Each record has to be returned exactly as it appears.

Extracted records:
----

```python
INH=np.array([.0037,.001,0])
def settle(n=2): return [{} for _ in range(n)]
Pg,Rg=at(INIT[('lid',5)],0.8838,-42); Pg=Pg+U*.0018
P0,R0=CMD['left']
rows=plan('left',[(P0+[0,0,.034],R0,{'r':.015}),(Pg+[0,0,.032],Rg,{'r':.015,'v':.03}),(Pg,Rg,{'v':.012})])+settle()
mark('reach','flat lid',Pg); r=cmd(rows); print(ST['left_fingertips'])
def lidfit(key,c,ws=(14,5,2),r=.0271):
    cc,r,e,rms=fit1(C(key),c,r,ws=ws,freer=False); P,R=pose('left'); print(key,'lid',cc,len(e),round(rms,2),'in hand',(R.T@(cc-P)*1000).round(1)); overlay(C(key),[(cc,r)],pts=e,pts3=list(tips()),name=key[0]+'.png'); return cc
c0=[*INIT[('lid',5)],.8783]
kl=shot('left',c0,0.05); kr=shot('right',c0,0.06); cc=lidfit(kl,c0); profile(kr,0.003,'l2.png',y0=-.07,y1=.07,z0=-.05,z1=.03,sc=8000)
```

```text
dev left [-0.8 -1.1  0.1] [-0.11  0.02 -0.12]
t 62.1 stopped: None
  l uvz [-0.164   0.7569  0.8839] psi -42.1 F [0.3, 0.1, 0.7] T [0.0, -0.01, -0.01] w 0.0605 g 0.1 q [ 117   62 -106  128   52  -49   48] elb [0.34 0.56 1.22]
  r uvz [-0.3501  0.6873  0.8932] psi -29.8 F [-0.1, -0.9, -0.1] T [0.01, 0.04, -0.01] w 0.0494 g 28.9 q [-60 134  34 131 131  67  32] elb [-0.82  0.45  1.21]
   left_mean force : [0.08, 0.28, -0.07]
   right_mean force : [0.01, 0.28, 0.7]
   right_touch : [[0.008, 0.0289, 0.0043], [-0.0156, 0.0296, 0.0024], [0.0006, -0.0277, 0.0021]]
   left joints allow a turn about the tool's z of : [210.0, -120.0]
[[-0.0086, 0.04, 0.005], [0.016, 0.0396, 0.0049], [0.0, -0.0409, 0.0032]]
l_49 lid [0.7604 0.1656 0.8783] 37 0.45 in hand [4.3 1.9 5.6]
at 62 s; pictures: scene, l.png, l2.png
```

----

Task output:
```python
INH=np.array([.0037,.001,0])
def settle(n=2): return [{} for _ in range(n)]
Pg,Rg=at(INIT[('lid',5)],0.8838,-42); Pg=Pg+U*.0018
P0,R0=CMD['left']
rows=plan('left',[(P0+[0,0,.034],R0,{'r':.015}),(Pg+[0,0,.032],Rg,{'r':.015,'v':.03}),(Pg,Rg,{'v':.012})])+settle()
mark('reach','flat lid',Pg); r=cmd(rows); print(ST['left_fingertips'])
def lidfit(key,c,ws=(14,5,2),r=.0271):
    cc,r,e,rms=fit1(C(key),c,r,ws=ws,freer=False); P,R=pose('left'); print(key,'lid',cc,len(e),round(rms,2),'in hand',(R.T@(cc-P)*1000).round(1)); overlay(C(key),[(cc,r)],pts=e,pts3=list(tips()),name=key[0]+'.png'); return cc
c0=[*INIT[('lid',5)],.8783]
kl=shot('left',c0,0.05); kr=shot('right',c0,0.06); cc=lidfit(kl,c0); profile(kr,0.003,'l2.png',y0=-.07,y1=.07,z0=-.05,z1=.03,sc=8000)
```

```text
dev left [-0.8 -1.1  0.1] [-0.11  0.02 -0.12]
t 62.1 stopped: None
  l uvz [-0.164   0.7569  0.8839] psi -42.1 F [0.3, 0.1, 0.7] T [0.0, -0.01, -0.01] w 0.0605 g 0.1 q [ 117   62 -106  128   52  -49   48] elb [0.34 0.56 1.22]
  r uvz [-0.3501  0.6873  0.8932] psi -29.8 F [-0.1, -0.9, -0.1] T [0.01, 0.04, -0.01] w 0.0494 g 28.9 q [-60 134  34 131 131  67  32] elb [-0.82  0.45  1.21]
   left_mean force : [0.08, 0.28, -0.07]
   right_mean force : [0.01, 0.28, 0.7]
   right_touch : [[0.008, 0.0289, 0.0043], [-0.0156, 0.0296, 0.0024], [0.0006, -0.0277, 0.0021]]
   left joints allow a turn about the tool's z of : [210.0, -120.0]
[[-0.0086, 0.04, 0.005], [0.016, 0.0396, 0.0049], [0.0, -0.0409, 0.0032]]
l_49 lid [0.7604 0.1656 0.8783] 37 0.45 in hand [4.3 1.9 5.6]
at 62 s; pictures: scene, l.png, l2.png
```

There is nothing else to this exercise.